Fanuel napisał(a):Proste. Jeszcze by się ktoś nie zorientował że są jakieś głębokie podziały na linii rasy i orientacji dlatego trzeba ciągnąć narrację w czasie.Problem w tym, że podziały były, są i będą. Mnie tam nie przeszkadza ani czarny lekarz czy czarna, ruda, leworęczna, Żydówka, lesbijka pracująca na uniwersytecie /to dopiero obraza boska, prawda?/, ani mężczyzna malujący paznokcie itd.

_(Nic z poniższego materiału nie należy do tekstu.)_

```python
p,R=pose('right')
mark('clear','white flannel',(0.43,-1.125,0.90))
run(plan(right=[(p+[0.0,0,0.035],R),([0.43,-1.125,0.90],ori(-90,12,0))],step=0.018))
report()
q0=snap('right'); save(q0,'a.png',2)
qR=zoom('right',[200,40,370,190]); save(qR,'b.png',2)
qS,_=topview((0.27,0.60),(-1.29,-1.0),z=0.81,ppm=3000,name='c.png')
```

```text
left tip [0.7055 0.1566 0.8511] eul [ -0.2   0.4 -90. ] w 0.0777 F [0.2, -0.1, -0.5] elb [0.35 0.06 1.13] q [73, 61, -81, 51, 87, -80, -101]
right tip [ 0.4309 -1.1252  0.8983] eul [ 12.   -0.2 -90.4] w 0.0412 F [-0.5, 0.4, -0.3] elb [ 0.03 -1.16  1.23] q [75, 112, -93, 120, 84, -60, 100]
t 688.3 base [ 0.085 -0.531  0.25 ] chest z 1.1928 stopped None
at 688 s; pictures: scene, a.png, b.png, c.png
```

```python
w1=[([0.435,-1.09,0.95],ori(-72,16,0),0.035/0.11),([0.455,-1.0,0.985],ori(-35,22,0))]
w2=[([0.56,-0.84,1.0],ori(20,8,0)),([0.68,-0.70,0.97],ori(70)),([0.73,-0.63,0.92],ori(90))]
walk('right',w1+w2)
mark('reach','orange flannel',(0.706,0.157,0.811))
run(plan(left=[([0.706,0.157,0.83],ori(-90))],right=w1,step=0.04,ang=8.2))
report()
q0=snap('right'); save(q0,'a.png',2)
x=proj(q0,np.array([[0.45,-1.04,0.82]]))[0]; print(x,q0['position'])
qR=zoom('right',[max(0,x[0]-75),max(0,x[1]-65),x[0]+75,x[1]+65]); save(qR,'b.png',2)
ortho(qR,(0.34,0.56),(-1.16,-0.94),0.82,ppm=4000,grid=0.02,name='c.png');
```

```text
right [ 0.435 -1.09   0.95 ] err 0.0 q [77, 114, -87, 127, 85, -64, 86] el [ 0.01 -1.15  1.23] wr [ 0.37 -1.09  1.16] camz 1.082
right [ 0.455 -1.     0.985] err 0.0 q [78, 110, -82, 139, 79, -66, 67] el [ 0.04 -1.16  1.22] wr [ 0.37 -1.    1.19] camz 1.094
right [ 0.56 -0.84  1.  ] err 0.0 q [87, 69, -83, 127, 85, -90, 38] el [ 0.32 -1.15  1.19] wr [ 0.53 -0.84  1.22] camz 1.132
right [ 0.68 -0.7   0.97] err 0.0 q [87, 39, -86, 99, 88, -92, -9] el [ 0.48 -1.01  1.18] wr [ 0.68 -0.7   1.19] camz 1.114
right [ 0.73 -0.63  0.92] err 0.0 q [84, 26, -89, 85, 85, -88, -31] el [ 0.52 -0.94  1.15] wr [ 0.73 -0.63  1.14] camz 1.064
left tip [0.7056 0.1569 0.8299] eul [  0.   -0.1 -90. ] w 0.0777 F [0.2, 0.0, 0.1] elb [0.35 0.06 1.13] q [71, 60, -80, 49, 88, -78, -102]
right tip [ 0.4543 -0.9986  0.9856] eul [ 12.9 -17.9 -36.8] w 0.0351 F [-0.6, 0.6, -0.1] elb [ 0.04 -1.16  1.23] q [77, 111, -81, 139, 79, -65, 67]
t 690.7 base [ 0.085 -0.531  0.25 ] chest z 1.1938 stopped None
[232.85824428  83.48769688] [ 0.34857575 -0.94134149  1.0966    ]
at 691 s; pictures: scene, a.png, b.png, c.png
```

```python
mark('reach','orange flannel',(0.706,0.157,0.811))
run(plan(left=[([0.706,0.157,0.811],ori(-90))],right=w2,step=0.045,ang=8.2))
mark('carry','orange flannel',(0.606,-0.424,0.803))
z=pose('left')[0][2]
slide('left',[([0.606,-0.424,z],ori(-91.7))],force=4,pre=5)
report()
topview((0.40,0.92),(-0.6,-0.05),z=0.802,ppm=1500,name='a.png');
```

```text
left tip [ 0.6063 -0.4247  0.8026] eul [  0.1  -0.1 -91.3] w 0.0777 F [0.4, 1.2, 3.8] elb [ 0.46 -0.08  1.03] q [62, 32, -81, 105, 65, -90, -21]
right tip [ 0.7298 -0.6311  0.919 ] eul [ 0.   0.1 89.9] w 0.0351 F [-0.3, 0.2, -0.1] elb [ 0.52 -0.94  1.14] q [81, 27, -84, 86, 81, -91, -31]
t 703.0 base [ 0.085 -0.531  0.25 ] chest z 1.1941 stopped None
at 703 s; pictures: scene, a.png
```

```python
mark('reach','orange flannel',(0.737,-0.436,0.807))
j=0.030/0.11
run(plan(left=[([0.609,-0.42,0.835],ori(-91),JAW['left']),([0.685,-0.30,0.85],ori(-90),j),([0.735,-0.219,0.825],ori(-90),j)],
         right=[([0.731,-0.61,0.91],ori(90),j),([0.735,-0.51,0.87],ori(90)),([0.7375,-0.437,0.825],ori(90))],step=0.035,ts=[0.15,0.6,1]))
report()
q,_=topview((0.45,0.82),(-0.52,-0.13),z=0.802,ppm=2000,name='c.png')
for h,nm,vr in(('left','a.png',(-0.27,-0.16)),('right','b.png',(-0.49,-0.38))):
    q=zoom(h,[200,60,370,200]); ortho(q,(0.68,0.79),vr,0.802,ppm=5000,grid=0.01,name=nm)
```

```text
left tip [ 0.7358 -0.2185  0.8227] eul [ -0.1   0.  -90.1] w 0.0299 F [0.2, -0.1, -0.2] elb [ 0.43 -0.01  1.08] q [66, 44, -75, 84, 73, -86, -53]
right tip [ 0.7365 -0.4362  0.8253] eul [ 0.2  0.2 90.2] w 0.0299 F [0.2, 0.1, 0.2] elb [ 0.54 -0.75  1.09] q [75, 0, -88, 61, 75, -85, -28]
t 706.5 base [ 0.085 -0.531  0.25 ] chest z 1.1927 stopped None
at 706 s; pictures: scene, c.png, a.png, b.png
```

Problemem nie są podziały. Problemem jest to, co z tymi podziałami robimy. Jeśli niektórzy nadal nie są w stanie zaakceptować rzeczywistości, to cóż ja mogę na to poradzić? Chyba jedynie napisać, że rzeczywistość jest jaka jest, bo inna już /na szczęście!/ być nie może.
Różnorodność jest piękna. Trzeba innych po prostu traktować dobrze /a nie dyskryminować, bo się w szablon nie wpasowali/ jak ludzi, którzy mają takie same szanse itd. itp.
"Nic nie jest potężniejsze od wiedzy; królowie władają ludźmi, lecz uczeni są władcami królów".